Les éponges sont capables de se régénérer, même si elles sont écrasées, râpées et tamisées afin de dissocier complètement les cellules : les cellules sont capables de se réassocier spontanément pour former de nouveaux individus. Selon des études récentes, les éponges peuvent atteindre des âges très avancés, surtout celles vivant dans les océans froids et qui ont une croissance très lente. Cette étude estime l'âge des plus grandes Scolymastra joubini à au moins 13 000 ans. Cela ferait de ces éponges parmi les plus vieux êtres vivants au monde.

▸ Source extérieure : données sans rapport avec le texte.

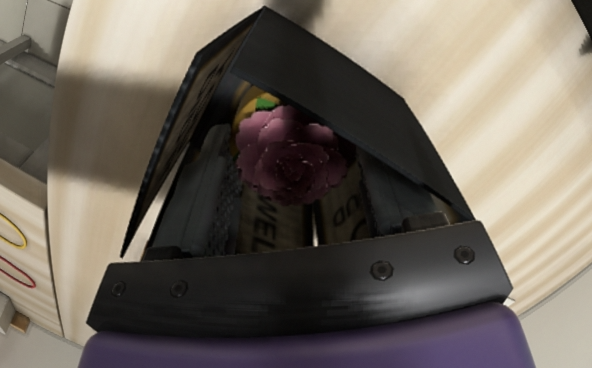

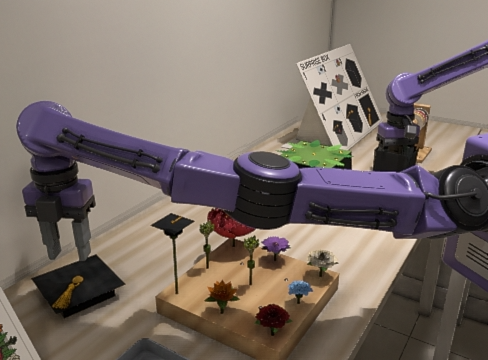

Il paraît qu’on peut apprêter les éponges en dessert délicat… si quelqu’un a déjà testé une recette, l’inscrire dans les commentaires !


Fanons de baleine

Faisant route vers le pôle Sud, Verne nous entretient longuement sur les baleines durant le chapitre 12 (seconde partie).  Il faut dire que l’un des personnages, le Québécois Ned Land, est un grand chasseur de baleines.



On divise souvent les baleines en deux groupes : celles à dents et celles à fanons.

Un fanon est composé de deux plaques rigides entre lesquelles on trouve des poils. Les poils sont visibles sur la partie vers l'intérieur de la bouche. Les fanons permettent aux baleines de se nourrir de petites proies telles le krill et les copépodes. 


Ils agissent comme un filtre laissant circuler l'eau mais retenant les éléments nutritifs plus gros, qui se prendront dans les poils. La baleine ouvre la gueule en avançant et emprisonne ainsi de l'eau et des particules (krill mais parfois aussi poissons), puis elle applique sa langue contre les fanons ce qui laisse s'échapper l'eau et qui retient les éléments solides dont elle se nourrit. De plus grosses proies comme des poissons ou même des oiseaux marins seront retenues par les fanons, mais recrachées si elles sont trop volumineuses pour passer l'œsophage, dont le diamètre est faible chez les baleines. L’histoire de Pinocchio (ou de Jonas) n’a donc aucun sens…


J’ai déniché au Fou du Roi, à Rimouski, cet échantillon de fanons de baleine. Je me suis d’ailleurs étonné de constater à quel point c’est souple. On dirait des poils de balai ; même les vibrisses des chats sont plus dures.